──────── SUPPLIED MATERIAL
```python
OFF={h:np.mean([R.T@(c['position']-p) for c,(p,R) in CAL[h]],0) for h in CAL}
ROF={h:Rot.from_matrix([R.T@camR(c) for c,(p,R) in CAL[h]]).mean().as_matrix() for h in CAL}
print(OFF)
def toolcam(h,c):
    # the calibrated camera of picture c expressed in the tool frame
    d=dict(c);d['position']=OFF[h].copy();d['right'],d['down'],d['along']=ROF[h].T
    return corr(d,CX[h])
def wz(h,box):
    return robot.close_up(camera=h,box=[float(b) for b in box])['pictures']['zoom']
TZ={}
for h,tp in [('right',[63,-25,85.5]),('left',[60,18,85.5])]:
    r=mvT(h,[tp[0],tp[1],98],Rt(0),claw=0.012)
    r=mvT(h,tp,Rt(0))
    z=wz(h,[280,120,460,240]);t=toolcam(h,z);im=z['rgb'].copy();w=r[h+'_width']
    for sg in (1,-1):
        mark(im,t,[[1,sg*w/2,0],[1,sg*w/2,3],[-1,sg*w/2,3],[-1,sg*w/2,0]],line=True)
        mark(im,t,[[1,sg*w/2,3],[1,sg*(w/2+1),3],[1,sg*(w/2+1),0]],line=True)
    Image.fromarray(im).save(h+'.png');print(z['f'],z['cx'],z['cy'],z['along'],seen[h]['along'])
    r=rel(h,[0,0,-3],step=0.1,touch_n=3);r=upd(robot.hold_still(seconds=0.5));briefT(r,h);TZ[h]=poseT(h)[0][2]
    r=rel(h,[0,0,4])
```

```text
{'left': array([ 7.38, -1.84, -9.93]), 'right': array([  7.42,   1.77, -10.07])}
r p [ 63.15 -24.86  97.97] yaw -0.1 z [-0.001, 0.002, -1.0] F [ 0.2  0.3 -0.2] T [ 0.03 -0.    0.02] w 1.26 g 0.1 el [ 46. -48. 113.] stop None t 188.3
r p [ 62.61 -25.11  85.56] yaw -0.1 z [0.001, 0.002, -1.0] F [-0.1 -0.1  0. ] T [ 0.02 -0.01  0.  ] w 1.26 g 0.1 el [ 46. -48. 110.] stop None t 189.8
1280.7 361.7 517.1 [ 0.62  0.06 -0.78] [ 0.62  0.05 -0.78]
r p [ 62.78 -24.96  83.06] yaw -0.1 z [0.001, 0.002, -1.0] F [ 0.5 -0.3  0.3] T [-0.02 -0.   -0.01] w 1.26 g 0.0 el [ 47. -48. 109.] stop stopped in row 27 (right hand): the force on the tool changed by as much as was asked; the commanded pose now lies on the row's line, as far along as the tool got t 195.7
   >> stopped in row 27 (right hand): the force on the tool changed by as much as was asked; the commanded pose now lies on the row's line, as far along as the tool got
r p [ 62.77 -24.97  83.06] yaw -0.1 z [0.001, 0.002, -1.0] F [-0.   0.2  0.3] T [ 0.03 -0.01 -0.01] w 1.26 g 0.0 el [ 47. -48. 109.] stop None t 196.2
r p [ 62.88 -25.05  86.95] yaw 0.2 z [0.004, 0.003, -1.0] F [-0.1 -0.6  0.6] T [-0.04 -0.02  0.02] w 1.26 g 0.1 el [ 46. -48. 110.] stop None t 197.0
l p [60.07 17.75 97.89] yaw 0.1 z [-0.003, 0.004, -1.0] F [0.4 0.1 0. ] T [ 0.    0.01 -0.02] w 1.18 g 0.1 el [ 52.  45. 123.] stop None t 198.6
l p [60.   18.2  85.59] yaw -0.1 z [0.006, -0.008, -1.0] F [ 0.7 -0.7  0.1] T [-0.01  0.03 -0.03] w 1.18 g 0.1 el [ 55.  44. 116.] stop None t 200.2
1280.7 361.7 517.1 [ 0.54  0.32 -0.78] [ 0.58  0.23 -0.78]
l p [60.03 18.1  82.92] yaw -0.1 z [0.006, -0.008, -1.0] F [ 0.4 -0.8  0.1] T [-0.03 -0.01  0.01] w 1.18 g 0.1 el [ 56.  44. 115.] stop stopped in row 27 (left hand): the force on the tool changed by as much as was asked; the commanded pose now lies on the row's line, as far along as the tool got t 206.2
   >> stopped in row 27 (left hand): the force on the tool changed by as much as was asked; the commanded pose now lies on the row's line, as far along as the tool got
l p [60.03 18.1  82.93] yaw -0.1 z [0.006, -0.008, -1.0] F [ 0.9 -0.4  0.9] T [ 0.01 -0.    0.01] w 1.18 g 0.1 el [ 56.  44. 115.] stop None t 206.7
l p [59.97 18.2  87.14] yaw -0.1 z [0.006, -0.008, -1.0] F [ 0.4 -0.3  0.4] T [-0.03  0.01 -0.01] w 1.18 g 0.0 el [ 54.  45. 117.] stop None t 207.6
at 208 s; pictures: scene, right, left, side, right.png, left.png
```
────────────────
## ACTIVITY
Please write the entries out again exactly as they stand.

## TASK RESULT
```python
OFF={h:np.mean([R.T@(c['position']-p) for c,(p,R) in CAL[h]],0) for h in CAL}
ROF={h:Rot.from_matrix([R.T@camR(c) for c,(p,R) in CAL[h]]).mean().as_matrix() for h in CAL}
print(OFF)
def toolcam(h,c):
    # the calibrated camera of picture c expressed in the tool frame
    d=dict(c);d['position']=OFF[h].copy();d['right'],d['down'],d['along']=ROF[h].T
    return corr(d,CX[h])
def wz(h,box):
    return robot.close_up(camera=h,box=[float(b) for b in box])['pictures']['zoom']
TZ={}
for h,tp in [('right',[63,-25,85.5]),('left',[60,18,85.5])]:
    r=mvT(h,[tp[0],tp[1],98],Rt(0),claw=0.012)
    r=mvT(h,tp,Rt(0))
    z=wz(h,[280,120,460,240]);t=toolcam(h,z);im=z['rgb'].copy();w=r[h+'_width']
    for sg in (1,-1):
        mark(im,t,[[1,sg*w/2,0],[1,sg*w/2,3],[-1,sg*w/2,3],[-1,sg*w/2,0]],line=True)
        mark(im,t,[[1,sg*w/2,3],[1,sg*(w/2+1),3],[1,sg*(w/2+1),0]],line=True)
    Image.fromarray(im).save(h+'.png');print(z['f'],z['cx'],z['cy'],z['along'],seen[h]['along'])
    r=rel(h,[0,0,-3],step=0.1,touch_n=3);r=upd(robot.hold_still(seconds=0.5));briefT(r,h);TZ[h]=poseT(h)[0][2]
    r=rel(h,[0,0,4])
```

```text
{'left': array([ 7.38, -1.84, -9.93]), 'right': array([  7.42,   1.77, -10.07])}
r p [ 63.15 -24.86  97.97] yaw -0.1 z [-0.001, 0.002, -1.0] F [ 0.2  0.3 -0.2] T [ 0.03 -0.    0.02] w 1.26 g 0.1 el [ 46. -48. 113.] stop None t 188.3
r p [ 62.61 -25.11  85.56] yaw -0.1 z [0.001, 0.002, -1.0] F [-0.1 -0.1  0. ] T [ 0.02 -0.01  0.  ] w 1.26 g 0.1 el [ 46. -48. 110.] stop None t 189.8
1280.7 361.7 517.1 [ 0.62  0.06 -0.78] [ 0.62  0.05 -0.78]
r p [ 62.78 -24.96  83.06] yaw -0.1 z [0.001, 0.002, -1.0] F [ 0.5 -0.3  0.3] T [-0.02 -0.   -0.01] w 1.26 g 0.0 el [ 47. -48. 109.] stop stopped in row 27 (right hand): the force on the tool changed by as much as was asked; the commanded pose now lies on the row's line, as far along as the tool got t 195.7
   >> stopped in row 27 (right hand): the force on the tool changed by as much as was asked; the commanded pose now lies on the row's line, as far along as the tool got
r p [ 62.77 -24.97  83.06] yaw -0.1 z [0.001, 0.002, -1.0] F [-0.   0.2  0.3] T [ 0.03 -0.01 -0.01] w 1.26 g 0.0 el [ 47. -48. 109.] stop None t 196.2
r p [ 62.88 -25.05  86.95] yaw 0.2 z [0.004, 0.003, -1.0] F [-0.1 -0.6  0.6] T [-0.04 -0.02  0.02] w 1.26 g 0.1 el [ 46. -48. 110.] stop None t 197.0
l p [60.07 17.75 97.89] yaw 0.1 z [-0.003, 0.004, -1.0] F [0.4 0.1 0. ] T [ 0.    0.01 -0.02] w 1.18 g 0.1 el [ 52.  45. 123.] stop None t 198.6
l p [60.   18.2  85.59] yaw -0.1 z [0.006, -0.008, -1.0] F [ 0.7 -0.7  0.1] T [-0.01  0.03 -0.03] w 1.18 g 0.1 el [ 55.  44. 116.] stop None t 200.2
1280.7 361.7 517.1 [ 0.54  0.32 -0.78] [ 0.58  0.23 -0.78]
l p [60.03 18.1  82.92] yaw -0.1 z [0.006, -0.008, -1.0] F [ 0.4 -0.8  0.1] T [-0.03 -0.01  0.01] w 1.18 g 0.1 el [ 56.  44. 115.] stop stopped in row 27 (left hand): the force on the tool changed by as much as was asked; the commanded pose now lies on the row's line, as far along as the tool got t 206.2
   >> stopped in row 27 (left hand): the force on the tool changed by as much as was asked; the commanded pose now lies on the row's line, as far along as the tool got
l p [60.03 18.1  82.93] yaw -0.1 z [0.006, -0.008, -1.0] F [ 0.9 -0.4  0.9] T [ 0.01 -0.    0.01] w 1.18 g 0.1 el [ 56.  44. 115.] stop None t 206.7
l p [59.97 18.2  87.14] yaw -0.1 z [0.006, -0.008, -1.0] F [ 0.4 -0.3  0.4] T [-0.03  0.01 -0.01] w 1.18 g 0.0 el [ 54.  45. 117.] stop None t 207.6
at 208 s; pictures: scene, right, left, side, right.png, left.png
```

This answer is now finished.